My fondest memories of these aromatically sublime cookies is receiving a greasy brown paper bag filled with fresh nankhatai's from my great grandfather when I went to visit him on weekends.
Sumayya Usmani


Makes about 15 small cookies

  • 250 grams soft unsalted butter
  • 1 cup caster sugar
  • 1 egg yolk
  • 2 cups plain flour
  • 1 teaspoon baking powder
  • 4 tablespoons fine semolina
  • 1/2 cup coconut flour or finely ground desiccated coconut
  • 1 teaspoon freshly ground cardamom seeds
  • 1 teaspoon rosewater
  • 1 tablespoon milk (optional, to bind)
  • 15 blanched almonds
  • 1 egg, beaten - use as egg wash
  • 2 tablespoons finely crushed pistachios
  1. Preheat the oven to 170 degrees C / 338 degree F. Begin with whisking the butter and sugar together until combined and light. Add the yolk and beat until smooth.
  2. Mix baking powder with the flour, cardamom, coconut flour and semolina, slowly begin to add to the butter mixture until all the flour is used up. Add rose water. Now use your hand to bind the dough together, add a little milk if needed.

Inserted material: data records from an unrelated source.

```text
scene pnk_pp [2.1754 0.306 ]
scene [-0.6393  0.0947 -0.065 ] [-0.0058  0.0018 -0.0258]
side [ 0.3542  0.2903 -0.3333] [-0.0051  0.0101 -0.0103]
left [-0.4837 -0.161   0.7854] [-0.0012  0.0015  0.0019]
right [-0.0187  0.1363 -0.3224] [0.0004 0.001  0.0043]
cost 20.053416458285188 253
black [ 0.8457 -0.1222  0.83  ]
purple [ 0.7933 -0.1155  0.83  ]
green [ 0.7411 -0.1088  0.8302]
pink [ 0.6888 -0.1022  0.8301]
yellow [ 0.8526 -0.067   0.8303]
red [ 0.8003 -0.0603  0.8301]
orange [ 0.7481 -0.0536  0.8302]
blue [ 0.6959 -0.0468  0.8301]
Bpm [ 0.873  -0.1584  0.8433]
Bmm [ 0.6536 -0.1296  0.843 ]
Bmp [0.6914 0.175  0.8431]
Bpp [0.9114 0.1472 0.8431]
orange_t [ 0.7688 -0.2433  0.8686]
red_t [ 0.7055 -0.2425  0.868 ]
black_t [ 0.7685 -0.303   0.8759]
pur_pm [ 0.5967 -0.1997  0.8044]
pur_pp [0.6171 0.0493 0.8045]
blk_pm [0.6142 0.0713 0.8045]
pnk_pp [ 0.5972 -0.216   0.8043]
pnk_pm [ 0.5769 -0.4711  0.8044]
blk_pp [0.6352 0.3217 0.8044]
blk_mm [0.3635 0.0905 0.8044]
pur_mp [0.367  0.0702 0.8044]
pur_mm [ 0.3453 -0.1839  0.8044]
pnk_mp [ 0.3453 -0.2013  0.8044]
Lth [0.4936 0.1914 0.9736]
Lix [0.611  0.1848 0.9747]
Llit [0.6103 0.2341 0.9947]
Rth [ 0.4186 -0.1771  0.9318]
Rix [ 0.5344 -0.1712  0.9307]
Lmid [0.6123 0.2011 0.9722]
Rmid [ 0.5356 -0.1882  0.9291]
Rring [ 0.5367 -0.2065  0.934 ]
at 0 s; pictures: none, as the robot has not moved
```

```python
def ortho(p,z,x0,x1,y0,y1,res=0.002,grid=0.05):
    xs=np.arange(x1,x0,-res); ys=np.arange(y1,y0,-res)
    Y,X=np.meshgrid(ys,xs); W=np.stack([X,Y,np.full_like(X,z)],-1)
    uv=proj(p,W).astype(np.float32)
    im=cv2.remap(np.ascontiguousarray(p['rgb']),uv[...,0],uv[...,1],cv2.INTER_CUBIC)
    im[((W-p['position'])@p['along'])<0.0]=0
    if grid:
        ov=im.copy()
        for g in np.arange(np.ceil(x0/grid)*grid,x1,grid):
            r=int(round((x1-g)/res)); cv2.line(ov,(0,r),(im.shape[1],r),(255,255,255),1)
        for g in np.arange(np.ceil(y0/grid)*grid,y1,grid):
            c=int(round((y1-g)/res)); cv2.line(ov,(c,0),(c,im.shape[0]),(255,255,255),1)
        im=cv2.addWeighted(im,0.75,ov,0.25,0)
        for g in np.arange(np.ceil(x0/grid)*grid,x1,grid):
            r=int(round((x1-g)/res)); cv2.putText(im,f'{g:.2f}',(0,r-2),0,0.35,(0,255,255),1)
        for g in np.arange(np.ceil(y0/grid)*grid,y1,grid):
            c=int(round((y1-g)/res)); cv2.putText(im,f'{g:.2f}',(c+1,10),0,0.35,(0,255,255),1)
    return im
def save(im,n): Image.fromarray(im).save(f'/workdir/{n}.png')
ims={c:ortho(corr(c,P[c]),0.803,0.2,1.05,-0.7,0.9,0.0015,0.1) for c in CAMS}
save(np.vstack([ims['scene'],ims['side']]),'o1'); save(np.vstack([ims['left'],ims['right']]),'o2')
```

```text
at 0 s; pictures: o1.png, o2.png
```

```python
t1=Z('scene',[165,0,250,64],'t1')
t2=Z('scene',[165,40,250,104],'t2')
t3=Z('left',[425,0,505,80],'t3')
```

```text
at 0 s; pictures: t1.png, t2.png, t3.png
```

  3. Taking about a tablespoon of the dough make a round ball with your hand and then using the back of the fork, press down to flatter slightly, making an indent marking. Using a pastry brush, brush the egg yolk wash over the cookie, press a blanched almond in the middle and sprinkle some crushed pistachio over the cookie. Place on baking tray and repeat until all the dough is finished,
  4. Bake for 20-25 minutes or until the corners of the cookies are light brown. The general colour of nankhatai is pale and not a very dark cookie. Allow to cool before eating. Store for 7-10 days in an airtight cookie jar.